Les États-Unis utilisent le F-35 pour inciter l’Inde à abandonner le S-400

Afin de limiter les exportations de missiles anti-aériens S-400 de fabrication russe, les États-Unis ont offert au chasseur furtif F-35 cet “artéfact” à la Turquie et à l’Inde (voir photo). La Maison Blanche a lancé un ultimatum à la Turquie: si vous n’abandonnez pas l’achat du S-400, la Turquie sera exclue des rangs des fournisseurs de F-35. Le “India Times” a révélé le 9 que des responsables du gouvernement américain avaient déclaré que si l’Inde était disposée à renoncer à l’achat de missiles de défense antiaérienne S-400 à la Russie, les Etats-Unis “pourraient exporter du F-35 vers l’Inde.

Selon le rapport, avec l’arrivée du F-35, l’Inde doit prendre “une décision très difficile”. Les États-Unis ont demandé à l’Inde d’annuler l’accord d’achat de missiles de défense aérienne S-400 avec la Russie, conclu par le président russe Poutine lors de sa visite militaire en Inde, pour une valeur de 5,43 milliards de dollars. L’administration Trump a averti que l’accord affectera directement la coopération de haute technologie entre les États-Unis et l’Inde.

La partie américaine a déclaré qu’elle s’opposait à l’accord d’achat d’armes entre le S-400 turco-russe et indo-russe, fondé sur des “attaques américaines par des sanctions par des”, visant à sanctionner la coopération entre la Russie et les autres pays en matière de défense et de renseignement, et à freiner les exportations d’armes russes.
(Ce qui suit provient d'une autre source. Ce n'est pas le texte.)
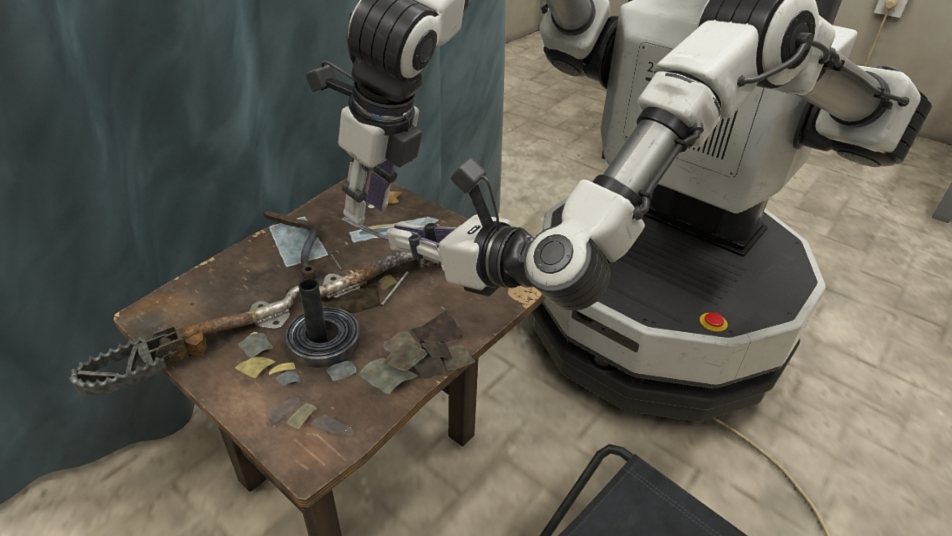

Revenu Dans le même temps, le gouvernement américain craint qu’une fois que les alliés américains achètent des missiles S-400, la sécurité des informations des combattants américains et autres armes soit affectée, tandis que la Russie peut obtenir des informations sensibles telles que la zone de réflexion radar et les signaux de rayonnement électroniques des combattants américains. En sortant le gros bâton, les Américains n’ont pas oublié de lancer des carottes du côté indien. Le site Web indien Economic Times a révélé qu’un responsable du département d’État américain avait déclaré que, si l’Inde renonçait au contrat d’achat du système de défense antiaérienne S-400 avec la Russie, les États-Unis lui vendraient des chasseurs F-35 et leur proposait également Options alternatives pour le 400, telles que “Sade”, “Patriot-3” et autres équipements de défense aérienne.
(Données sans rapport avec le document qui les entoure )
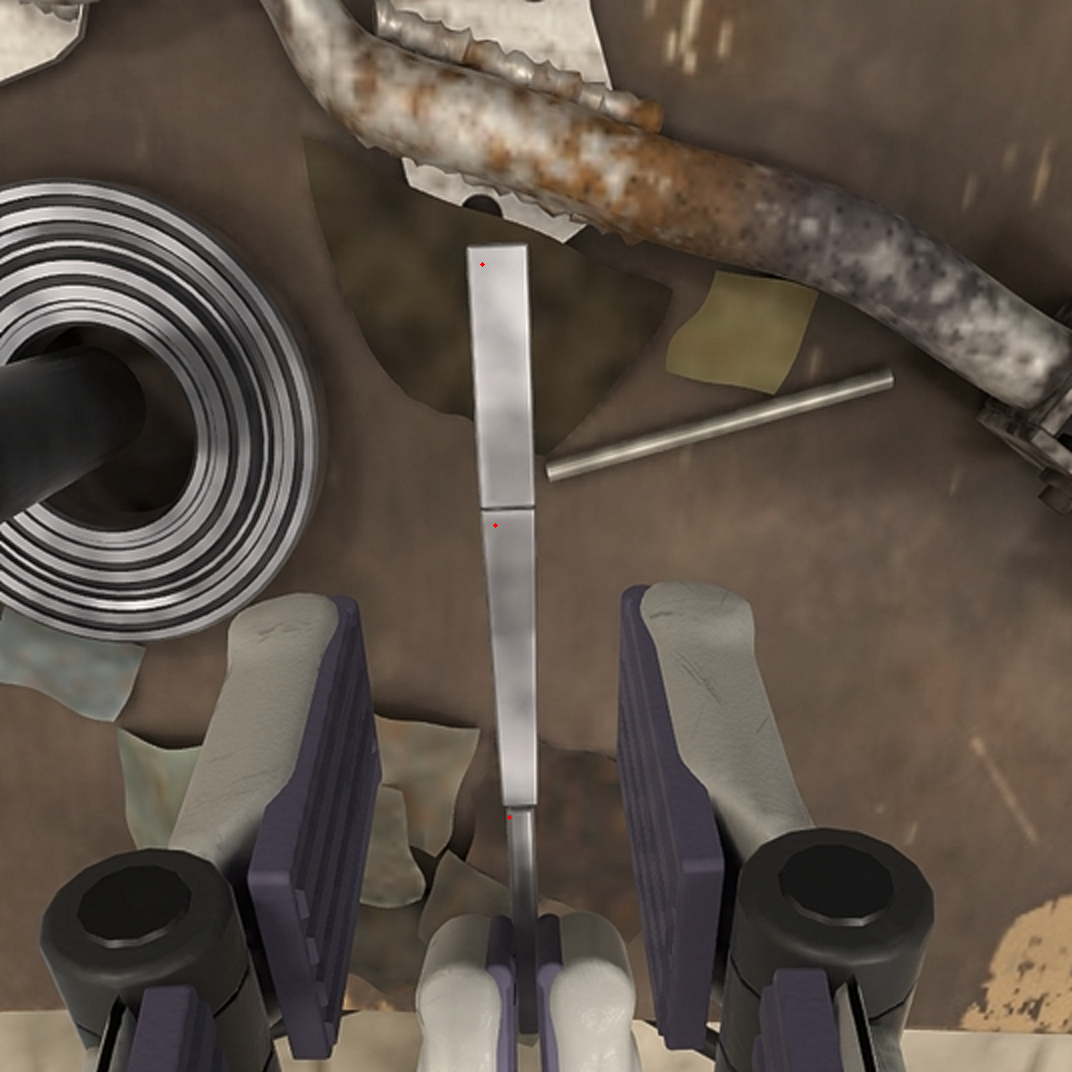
La soudaine “surprise” a fait que les Indiens se sentaient perdus. Le journal américain Newsweek a déclaré que bien que le ministère indien de la Défense envisage d’acheter 110 chasseurs avancés, la partie indienne n’a jamais “obligé” les États-Unis à acheter des chasseurs F-35. Auparavant, l’Américain Lockheed Martin avait vendu le modèle dérivé du F-16, le F-21, à l’Inde. Le F-35 lancé subitement par les États-Unis est la plate-forme aérienne dite “la seule à pouvoir battre le S-400”. Selon le rapport, “la Chine est le premier utilisateur à l’exportation du missile S-400 de fabrication russe et a été officiellement livrée. Cette proposition est donc tentante pour la partie indienne en dépit de sa précipitation”.
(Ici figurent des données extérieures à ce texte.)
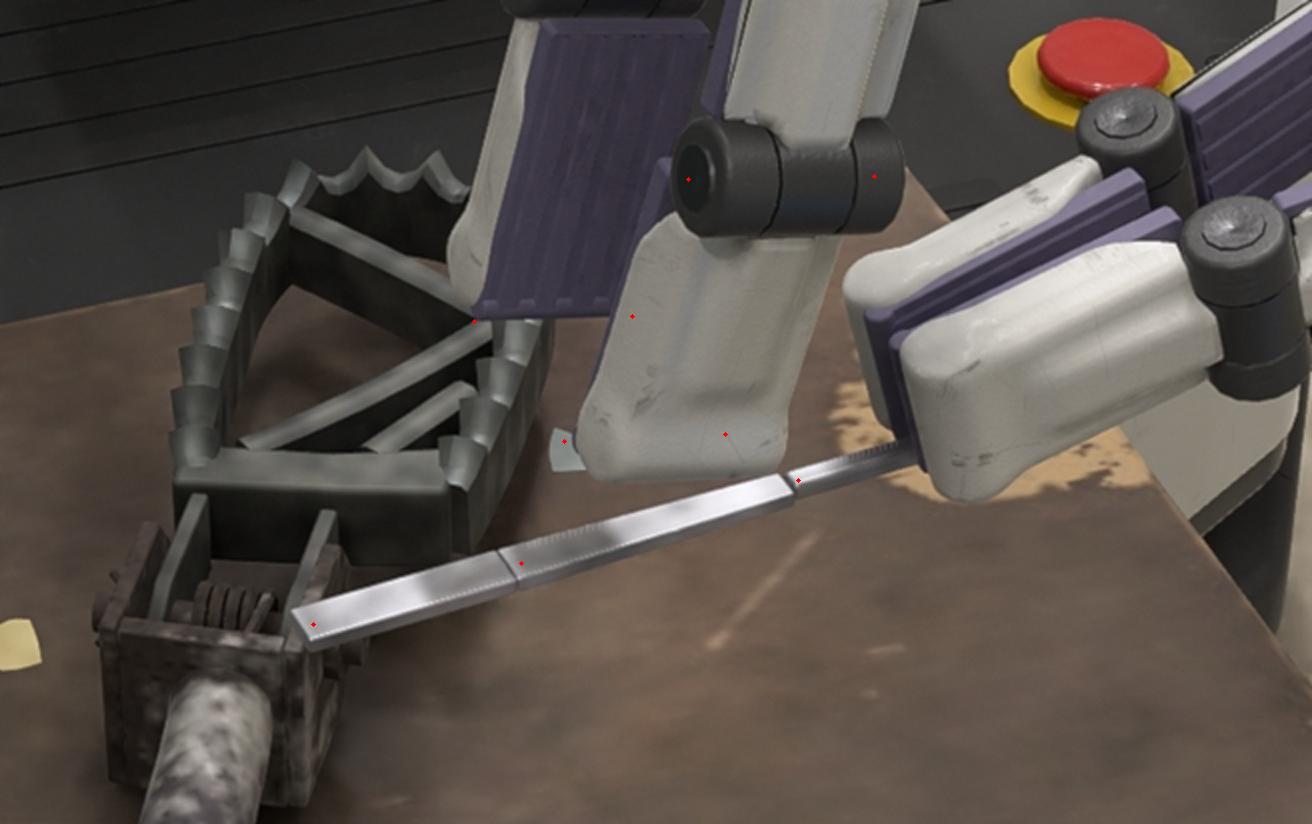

Un expert militaire anonyme a déclaré que les États-Unis, en échange de l’exportation de F-35, avaient tenté d’attirer l’Inde, qui est lourdement équipée avec des armes de fabrication russe, sur l’achat de missiles anti-aériens S-400, ce qui “semble bien” détruire la coopération entre les deux pays. La stabilité, le sacrifice est l’intégrité du système de missile de défense aérienne indien, qui affecte la compatibilité des forces armées indiennes sur le champ de bataille. Même si la Russie ne considère pas la réaction de l’Inde à l’Inde, même si l’armée américaine fournit à l’Inde des chasseurs F-35 et des missiles anti-aériens, ces armes américaines sont différentes de l’équipement russe actif indien, avec des signaux et des interfaces différents. . La raison pour laquelle les États-Unis s’opposent à l’équipement turc S-400 est qu’il s’agit de “systèmes différents”, de “difficultés à être compatibles” et de “dévoiler les secrets des chasseurs F-35”. Cependant, lorsque le F-35 est promu en Inde, qui est dominé par du matériel fabriqué en Russie, les États-Unis ignorent totalement la compatibilité. Le problème, sans parler du «peut être sécrété par du matériel fabriqué en Russie», est ironique.